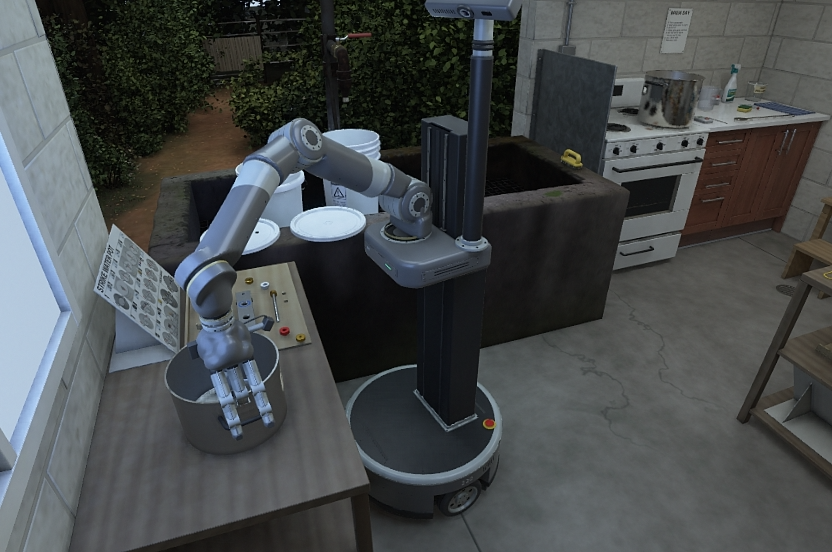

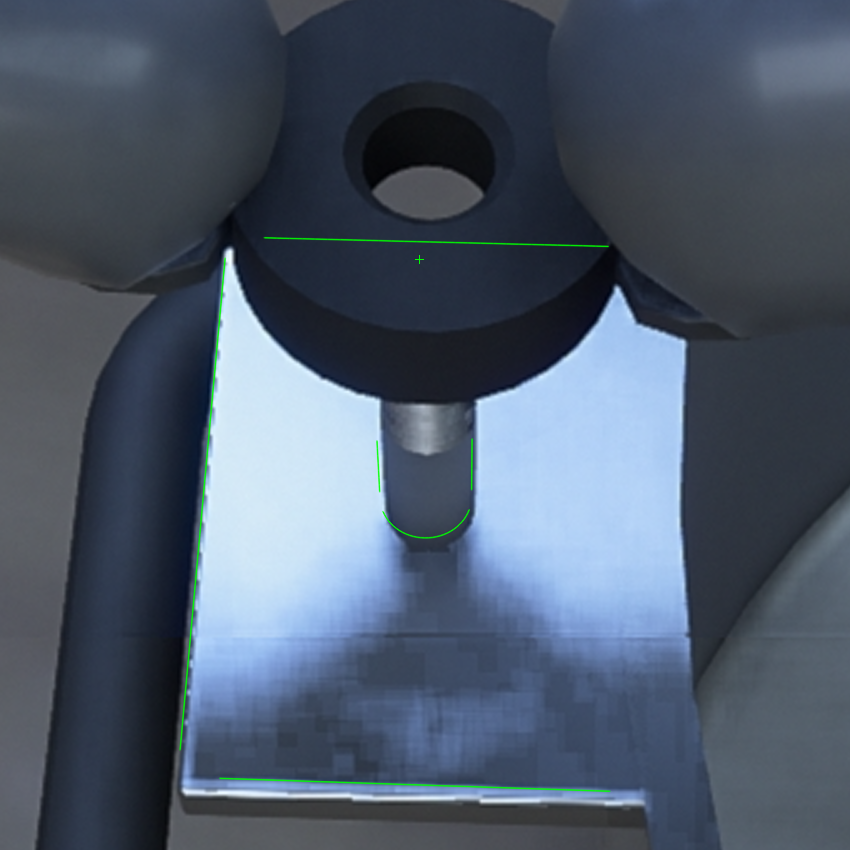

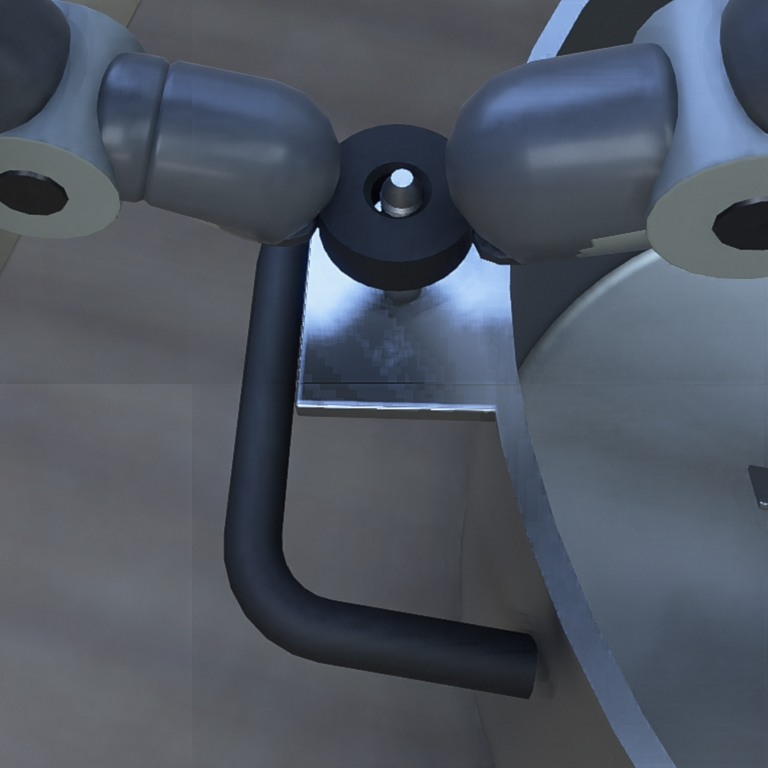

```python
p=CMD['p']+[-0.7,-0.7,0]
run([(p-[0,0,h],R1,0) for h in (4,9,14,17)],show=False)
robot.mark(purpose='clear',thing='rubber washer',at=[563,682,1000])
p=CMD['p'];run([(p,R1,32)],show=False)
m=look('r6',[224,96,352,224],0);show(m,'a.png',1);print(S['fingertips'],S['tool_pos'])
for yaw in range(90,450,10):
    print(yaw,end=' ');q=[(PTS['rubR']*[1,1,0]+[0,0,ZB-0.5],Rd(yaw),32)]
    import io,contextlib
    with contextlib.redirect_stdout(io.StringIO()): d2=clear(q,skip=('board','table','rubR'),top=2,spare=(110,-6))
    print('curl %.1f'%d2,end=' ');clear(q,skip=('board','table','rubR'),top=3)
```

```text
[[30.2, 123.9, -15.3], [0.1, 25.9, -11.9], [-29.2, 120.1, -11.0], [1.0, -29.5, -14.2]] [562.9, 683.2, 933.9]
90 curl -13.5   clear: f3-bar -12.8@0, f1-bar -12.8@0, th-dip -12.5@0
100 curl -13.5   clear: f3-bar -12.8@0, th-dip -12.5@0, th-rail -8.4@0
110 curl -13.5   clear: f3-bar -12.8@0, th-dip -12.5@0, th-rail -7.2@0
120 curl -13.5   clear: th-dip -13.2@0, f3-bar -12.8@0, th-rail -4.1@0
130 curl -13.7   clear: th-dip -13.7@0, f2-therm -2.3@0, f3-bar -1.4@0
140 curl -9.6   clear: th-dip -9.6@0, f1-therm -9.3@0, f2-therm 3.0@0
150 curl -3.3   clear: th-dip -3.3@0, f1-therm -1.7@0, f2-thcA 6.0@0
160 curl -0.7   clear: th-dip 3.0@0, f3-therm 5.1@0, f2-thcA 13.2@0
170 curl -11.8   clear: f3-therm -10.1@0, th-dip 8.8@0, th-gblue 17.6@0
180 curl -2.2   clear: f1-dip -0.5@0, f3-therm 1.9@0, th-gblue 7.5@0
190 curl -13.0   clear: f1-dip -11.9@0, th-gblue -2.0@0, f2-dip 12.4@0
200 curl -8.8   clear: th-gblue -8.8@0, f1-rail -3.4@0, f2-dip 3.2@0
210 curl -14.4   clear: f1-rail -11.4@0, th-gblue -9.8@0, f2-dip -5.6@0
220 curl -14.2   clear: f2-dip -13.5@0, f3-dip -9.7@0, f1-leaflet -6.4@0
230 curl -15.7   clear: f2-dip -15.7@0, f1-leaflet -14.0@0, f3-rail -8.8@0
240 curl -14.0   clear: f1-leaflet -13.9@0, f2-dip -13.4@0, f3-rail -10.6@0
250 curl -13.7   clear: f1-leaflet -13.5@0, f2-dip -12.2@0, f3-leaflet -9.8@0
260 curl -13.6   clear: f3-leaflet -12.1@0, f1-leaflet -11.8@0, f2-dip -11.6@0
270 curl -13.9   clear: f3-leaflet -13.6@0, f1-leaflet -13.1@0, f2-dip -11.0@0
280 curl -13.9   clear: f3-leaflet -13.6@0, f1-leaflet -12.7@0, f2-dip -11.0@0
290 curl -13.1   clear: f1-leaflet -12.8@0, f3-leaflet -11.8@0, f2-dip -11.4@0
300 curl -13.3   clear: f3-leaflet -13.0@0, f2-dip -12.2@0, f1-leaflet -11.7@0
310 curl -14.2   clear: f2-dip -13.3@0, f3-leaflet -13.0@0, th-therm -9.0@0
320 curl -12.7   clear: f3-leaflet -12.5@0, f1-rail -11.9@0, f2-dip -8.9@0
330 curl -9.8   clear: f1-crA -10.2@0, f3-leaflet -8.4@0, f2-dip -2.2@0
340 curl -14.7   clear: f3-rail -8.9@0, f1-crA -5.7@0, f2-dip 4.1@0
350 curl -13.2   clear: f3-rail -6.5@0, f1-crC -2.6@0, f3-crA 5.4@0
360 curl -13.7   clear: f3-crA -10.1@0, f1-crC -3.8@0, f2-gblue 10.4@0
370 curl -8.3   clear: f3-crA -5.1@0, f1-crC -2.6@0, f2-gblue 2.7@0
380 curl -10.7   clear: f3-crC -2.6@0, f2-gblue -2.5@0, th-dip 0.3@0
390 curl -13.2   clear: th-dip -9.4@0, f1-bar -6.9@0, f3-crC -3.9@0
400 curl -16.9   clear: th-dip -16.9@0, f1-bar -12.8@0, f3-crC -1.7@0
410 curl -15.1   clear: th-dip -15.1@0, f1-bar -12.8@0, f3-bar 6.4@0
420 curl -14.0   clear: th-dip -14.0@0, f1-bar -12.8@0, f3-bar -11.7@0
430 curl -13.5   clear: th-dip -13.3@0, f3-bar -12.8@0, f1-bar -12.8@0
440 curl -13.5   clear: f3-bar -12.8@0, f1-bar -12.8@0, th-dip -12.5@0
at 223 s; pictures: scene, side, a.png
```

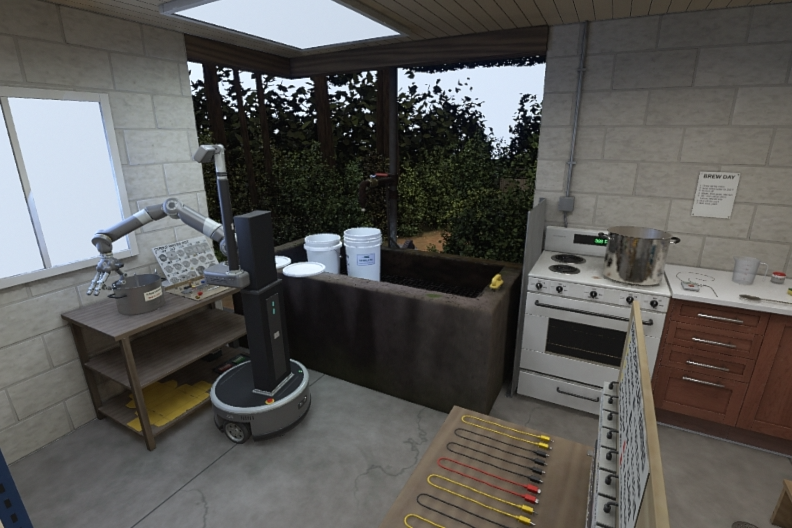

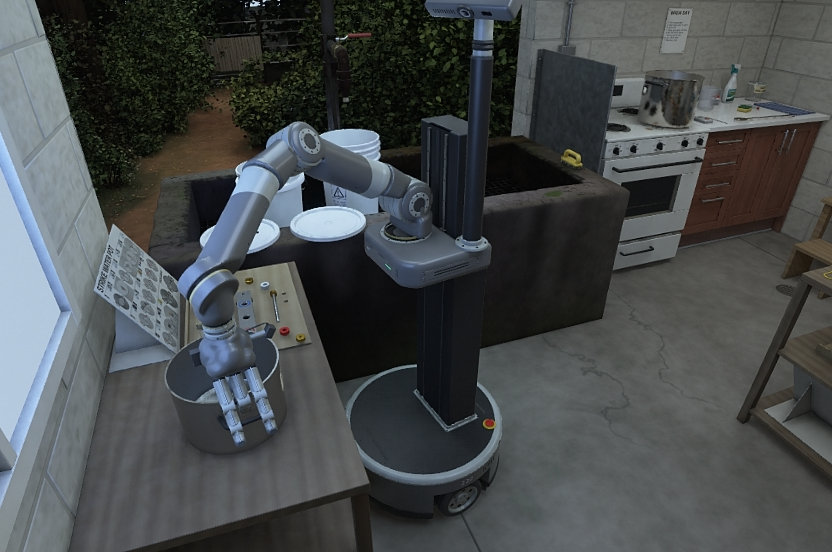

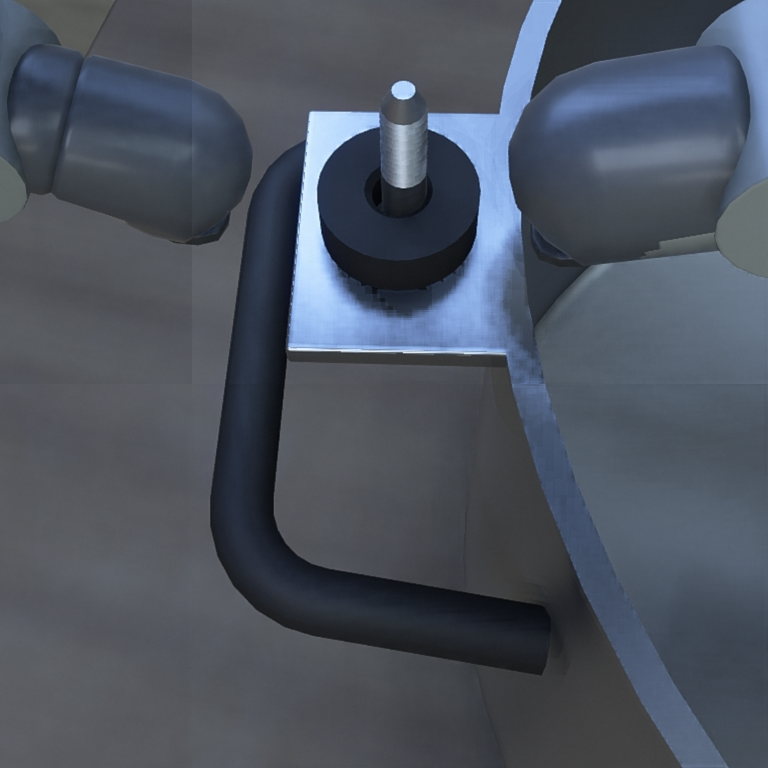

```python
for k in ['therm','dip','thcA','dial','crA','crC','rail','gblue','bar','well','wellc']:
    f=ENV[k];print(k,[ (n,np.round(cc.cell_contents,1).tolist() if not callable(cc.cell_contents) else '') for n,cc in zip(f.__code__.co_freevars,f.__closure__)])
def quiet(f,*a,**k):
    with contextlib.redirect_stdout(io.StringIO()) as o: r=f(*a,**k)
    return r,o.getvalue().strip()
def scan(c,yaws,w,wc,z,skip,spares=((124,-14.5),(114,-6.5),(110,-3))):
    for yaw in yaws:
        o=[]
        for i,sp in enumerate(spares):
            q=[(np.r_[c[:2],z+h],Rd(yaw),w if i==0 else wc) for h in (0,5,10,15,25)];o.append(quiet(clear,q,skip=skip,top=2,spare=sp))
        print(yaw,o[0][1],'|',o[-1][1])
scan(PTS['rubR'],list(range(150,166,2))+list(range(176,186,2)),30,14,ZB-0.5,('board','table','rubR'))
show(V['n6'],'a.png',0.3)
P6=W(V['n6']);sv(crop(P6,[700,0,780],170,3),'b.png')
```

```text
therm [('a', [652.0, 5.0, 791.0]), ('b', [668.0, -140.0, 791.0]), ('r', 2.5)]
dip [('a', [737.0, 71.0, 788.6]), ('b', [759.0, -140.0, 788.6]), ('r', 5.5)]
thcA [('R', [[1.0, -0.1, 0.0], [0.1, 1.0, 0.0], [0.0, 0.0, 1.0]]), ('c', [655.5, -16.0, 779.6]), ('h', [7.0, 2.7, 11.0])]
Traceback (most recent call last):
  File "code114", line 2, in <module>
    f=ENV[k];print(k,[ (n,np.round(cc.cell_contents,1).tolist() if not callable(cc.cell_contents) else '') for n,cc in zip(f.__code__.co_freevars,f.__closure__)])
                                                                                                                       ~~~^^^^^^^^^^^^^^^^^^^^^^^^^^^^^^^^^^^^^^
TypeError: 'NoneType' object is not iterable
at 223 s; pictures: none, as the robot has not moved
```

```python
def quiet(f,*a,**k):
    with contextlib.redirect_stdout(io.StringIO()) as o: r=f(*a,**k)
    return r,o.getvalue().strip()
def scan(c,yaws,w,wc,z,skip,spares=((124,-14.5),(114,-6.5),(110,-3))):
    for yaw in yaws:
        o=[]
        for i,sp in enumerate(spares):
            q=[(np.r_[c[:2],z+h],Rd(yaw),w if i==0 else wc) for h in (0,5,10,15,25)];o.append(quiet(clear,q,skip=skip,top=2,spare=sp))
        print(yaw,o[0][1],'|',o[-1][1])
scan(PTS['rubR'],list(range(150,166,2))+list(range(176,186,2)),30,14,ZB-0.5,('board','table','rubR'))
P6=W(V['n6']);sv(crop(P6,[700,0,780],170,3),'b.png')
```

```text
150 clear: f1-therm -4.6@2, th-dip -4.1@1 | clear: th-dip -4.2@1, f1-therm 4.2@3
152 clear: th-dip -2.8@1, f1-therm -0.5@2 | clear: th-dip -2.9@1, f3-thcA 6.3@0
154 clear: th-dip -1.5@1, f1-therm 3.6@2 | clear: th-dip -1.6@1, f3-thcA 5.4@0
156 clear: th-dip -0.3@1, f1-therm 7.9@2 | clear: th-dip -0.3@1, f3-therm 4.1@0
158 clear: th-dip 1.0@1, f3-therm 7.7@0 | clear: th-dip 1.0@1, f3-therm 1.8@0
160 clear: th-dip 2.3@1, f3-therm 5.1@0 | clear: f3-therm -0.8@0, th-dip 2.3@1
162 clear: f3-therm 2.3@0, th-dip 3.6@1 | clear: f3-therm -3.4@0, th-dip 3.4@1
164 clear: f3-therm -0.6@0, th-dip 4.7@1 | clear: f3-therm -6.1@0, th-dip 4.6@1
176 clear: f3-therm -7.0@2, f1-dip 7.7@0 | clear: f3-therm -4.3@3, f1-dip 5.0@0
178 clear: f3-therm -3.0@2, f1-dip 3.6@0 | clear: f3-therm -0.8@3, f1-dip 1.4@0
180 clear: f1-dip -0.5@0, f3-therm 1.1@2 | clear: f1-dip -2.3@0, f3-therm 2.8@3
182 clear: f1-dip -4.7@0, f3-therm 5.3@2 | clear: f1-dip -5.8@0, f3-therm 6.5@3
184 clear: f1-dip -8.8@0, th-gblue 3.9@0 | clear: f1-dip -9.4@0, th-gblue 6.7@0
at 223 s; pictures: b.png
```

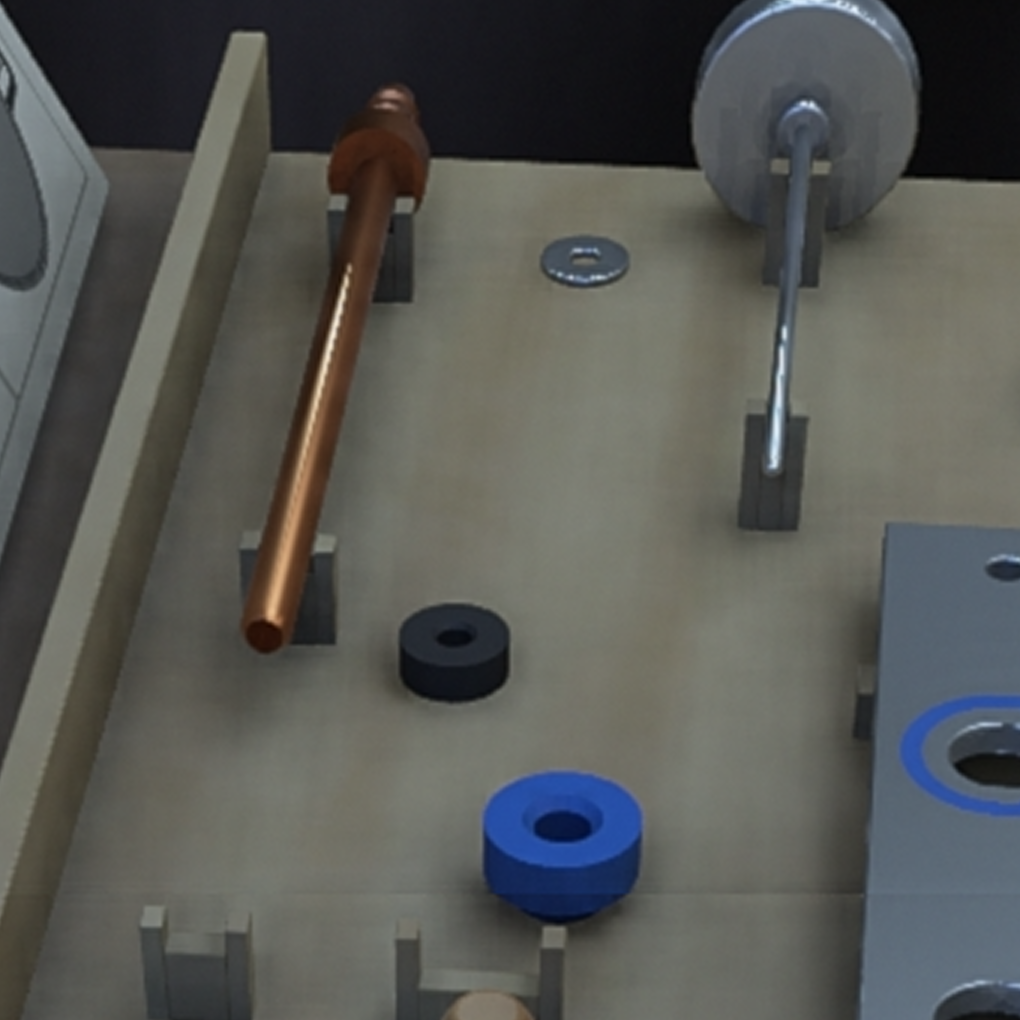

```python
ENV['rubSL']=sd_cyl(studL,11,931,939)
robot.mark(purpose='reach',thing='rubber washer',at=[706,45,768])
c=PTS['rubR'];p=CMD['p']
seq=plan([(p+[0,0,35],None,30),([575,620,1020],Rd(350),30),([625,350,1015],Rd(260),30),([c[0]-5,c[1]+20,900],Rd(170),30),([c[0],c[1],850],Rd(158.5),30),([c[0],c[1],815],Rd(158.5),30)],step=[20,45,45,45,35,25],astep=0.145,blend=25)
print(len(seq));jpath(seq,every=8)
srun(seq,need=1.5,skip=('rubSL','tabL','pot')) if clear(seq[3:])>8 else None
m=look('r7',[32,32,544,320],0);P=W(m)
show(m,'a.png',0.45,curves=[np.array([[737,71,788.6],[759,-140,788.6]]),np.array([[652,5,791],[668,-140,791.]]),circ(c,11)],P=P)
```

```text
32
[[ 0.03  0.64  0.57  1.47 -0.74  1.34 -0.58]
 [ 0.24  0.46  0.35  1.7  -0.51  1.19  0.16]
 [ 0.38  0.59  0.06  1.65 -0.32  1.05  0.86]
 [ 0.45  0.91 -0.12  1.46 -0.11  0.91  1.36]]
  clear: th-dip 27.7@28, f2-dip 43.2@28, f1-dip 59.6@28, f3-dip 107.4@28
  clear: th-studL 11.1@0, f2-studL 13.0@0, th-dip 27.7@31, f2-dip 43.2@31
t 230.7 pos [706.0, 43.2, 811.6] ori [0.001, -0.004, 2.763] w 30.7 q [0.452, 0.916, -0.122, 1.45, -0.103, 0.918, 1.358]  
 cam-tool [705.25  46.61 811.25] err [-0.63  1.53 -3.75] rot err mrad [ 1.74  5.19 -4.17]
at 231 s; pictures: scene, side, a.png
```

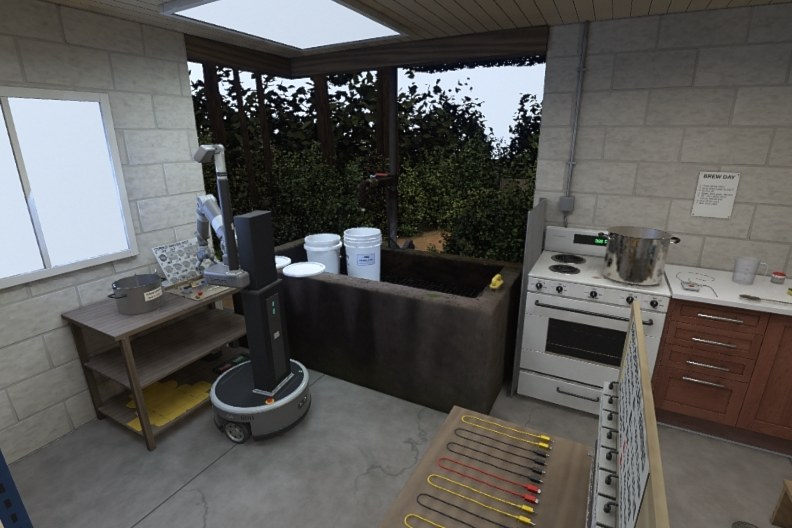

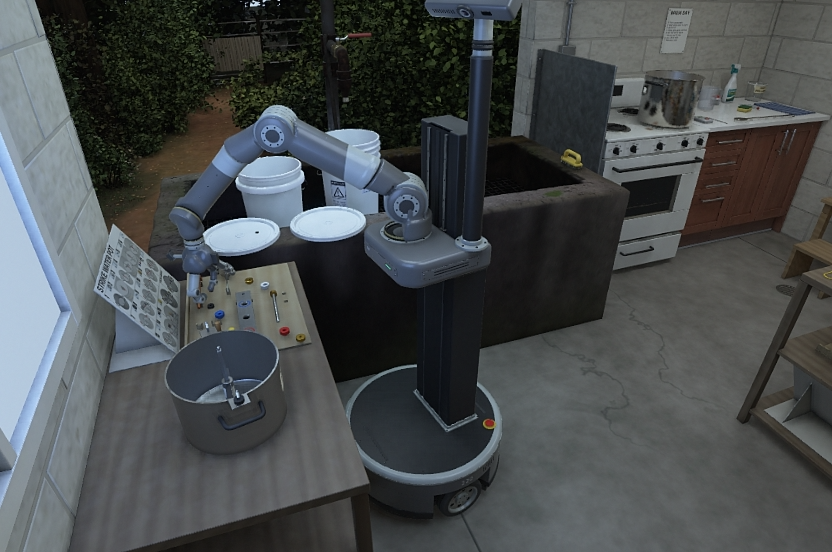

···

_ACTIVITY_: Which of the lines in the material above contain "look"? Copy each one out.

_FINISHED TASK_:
m=look('r6',[224,96,352,224],0);show(m,'a.png',1);print(S['fingertips'],S['tool_pos'])
m=look('r7',[32,32,544,320],0);P=W(m)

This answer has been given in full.